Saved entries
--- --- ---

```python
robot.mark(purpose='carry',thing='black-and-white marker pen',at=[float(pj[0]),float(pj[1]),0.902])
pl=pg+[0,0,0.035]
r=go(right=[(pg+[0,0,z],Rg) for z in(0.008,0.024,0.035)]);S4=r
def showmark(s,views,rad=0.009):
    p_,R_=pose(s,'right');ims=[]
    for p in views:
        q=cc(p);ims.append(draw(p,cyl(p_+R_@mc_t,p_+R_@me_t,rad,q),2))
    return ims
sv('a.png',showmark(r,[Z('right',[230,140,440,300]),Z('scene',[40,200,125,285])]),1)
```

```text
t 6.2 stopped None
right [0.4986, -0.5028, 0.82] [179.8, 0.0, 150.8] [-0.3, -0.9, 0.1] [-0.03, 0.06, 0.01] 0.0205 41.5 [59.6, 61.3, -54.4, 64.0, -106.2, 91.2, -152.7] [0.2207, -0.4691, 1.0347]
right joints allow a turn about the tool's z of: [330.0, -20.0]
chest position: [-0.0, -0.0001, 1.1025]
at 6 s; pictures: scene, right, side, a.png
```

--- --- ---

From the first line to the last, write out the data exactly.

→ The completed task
```python
robot.mark(purpose='carry',thing='black-and-white marker pen',at=[float(pj[0]),float(pj[1]),0.902])
pl=pg+[0,0,0.035]
r=go(right=[(pg+[0,0,z],Rg) for z in(0.008,0.024,0.035)]);S4=r
def showmark(s,views,rad=0.009):
    p_,R_=pose(s,'right');ims=[]
    for p in views:
        q=cc(p);ims.append(draw(p,cyl(p_+R_@mc_t,p_+R_@me_t,rad,q),2))
    return ims
sv('a.png',showmark(r,[Z('right',[230,140,440,300]),Z('scene',[40,200,125,285])]),1)
```

```text
t 6.2 stopped None
right [0.4986, -0.5028, 0.82] [179.8, 0.0, 150.8] [-0.3, -0.9, 0.1] [-0.03, 0.06, 0.01] 0.0205 41.5 [59.6, 61.3, -54.4, 64.0, -106.2, 91.2, -152.7] [0.2207, -0.4691, 1.0347]
right joints allow a turn about the tool's z of: [330.0, -20.0]
chest position: [-0.0, -0.0001, 1.1025]
at 6 s; pictures: scene, right, side, a.png
```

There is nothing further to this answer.